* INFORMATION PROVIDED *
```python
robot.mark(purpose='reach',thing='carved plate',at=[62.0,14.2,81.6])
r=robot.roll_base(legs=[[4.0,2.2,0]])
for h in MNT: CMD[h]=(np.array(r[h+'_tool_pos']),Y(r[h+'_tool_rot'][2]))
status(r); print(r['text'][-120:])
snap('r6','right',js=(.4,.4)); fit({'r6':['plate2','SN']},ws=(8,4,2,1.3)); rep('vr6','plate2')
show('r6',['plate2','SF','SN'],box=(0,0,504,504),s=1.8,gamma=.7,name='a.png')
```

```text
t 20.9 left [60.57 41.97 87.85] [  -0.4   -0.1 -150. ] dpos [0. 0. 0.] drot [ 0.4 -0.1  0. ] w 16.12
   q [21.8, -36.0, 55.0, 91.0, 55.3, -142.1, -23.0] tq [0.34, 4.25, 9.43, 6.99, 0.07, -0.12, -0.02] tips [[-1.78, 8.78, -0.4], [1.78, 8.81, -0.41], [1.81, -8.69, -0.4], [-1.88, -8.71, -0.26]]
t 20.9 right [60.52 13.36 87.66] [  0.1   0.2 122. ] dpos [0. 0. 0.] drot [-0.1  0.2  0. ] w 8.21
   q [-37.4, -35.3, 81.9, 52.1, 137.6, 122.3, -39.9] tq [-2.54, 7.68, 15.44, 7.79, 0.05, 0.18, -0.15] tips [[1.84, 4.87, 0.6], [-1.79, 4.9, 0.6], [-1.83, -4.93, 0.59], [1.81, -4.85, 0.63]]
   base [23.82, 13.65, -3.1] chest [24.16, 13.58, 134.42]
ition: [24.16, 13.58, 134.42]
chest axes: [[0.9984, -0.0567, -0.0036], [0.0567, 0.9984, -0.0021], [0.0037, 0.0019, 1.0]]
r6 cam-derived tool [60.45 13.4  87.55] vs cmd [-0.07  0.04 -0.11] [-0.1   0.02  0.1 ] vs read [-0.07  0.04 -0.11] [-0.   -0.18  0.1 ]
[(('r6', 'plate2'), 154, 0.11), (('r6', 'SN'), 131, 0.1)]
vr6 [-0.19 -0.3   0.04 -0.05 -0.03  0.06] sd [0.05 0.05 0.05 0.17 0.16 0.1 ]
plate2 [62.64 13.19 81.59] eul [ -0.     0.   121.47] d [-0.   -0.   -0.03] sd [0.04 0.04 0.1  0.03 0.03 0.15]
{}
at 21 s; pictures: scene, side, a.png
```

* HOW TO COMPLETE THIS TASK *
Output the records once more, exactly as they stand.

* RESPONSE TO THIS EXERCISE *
```python
robot.mark(purpose='reach',thing='carved plate',at=[62.0,14.2,81.6])
r=robot.roll_base(legs=[[4.0,2.2,0]])
for h in MNT: CMD[h]=(np.array(r[h+'_tool_pos']),Y(r[h+'_tool_rot'][2]))
status(r); print(r['text'][-120:])
snap('r6','right',js=(.4,.4)); fit({'r6':['plate2','SN']},ws=(8,4,2,1.3)); rep('vr6','plate2')
show('r6',['plate2','SF','SN'],box=(0,0,504,504),s=1.8,gamma=.7,name='a.png')
```

```text
t 20.9 left [60.57 41.97 87.85] [  -0.4   -0.1 -150. ] dpos [0. 0. 0.] drot [ 0.4 -0.1  0. ] w 16.12
   q [21.8, -36.0, 55.0, 91.0, 55.3, -142.1, -23.0] tq [0.34, 4.25, 9.43, 6.99, 0.07, -0.12, -0.02] tips [[-1.78, 8.78, -0.4], [1.78, 8.81, -0.41], [1.81, -8.69, -0.4], [-1.88, -8.71, -0.26]]
t 20.9 right [60.52 13.36 87.66] [  0.1   0.2 122. ] dpos [0. 0. 0.] drot [-0.1  0.2  0. ] w 8.21
   q [-37.4, -35.3, 81.9, 52.1, 137.6, 122.3, -39.9] tq [-2.54, 7.68, 15.44, 7.79, 0.05, 0.18, -0.15] tips [[1.84, 4.87, 0.6], [-1.79, 4.9, 0.6], [-1.83, -4.93, 0.59], [1.81, -4.85, 0.63]]
   base [23.82, 13.65, -3.1] chest [24.16, 13.58, 134.42]
ition: [24.16, 13.58, 134.42]
chest axes: [[0.9984, -0.0567, -0.0036], [0.0567, 0.9984, -0.0021], [0.0037, 0.0019, 1.0]]
r6 cam-derived tool [60.45 13.4  87.55] vs cmd [-0.07  0.04 -0.11] [-0.1   0.02  0.1 ] vs read [-0.07  0.04 -0.11] [-0.   -0.18  0.1 ]
[(('r6', 'plate2'), 154, 0.11), (('r6', 'SN'), 131, 0.1)]
vr6 [-0.19 -0.3   0.04 -0.05 -0.03  0.06] sd [0.05 0.05 0.05 0.17 0.16 0.1 ]
plate2 [62.64 13.19 81.59] eul [ -0.     0.   121.47] d [-0.   -0.   -0.03] sd [0.04 0.04 0.1  0.03 0.03 0.15]
{}
at 21 s; pictures: scene, side, a.png
```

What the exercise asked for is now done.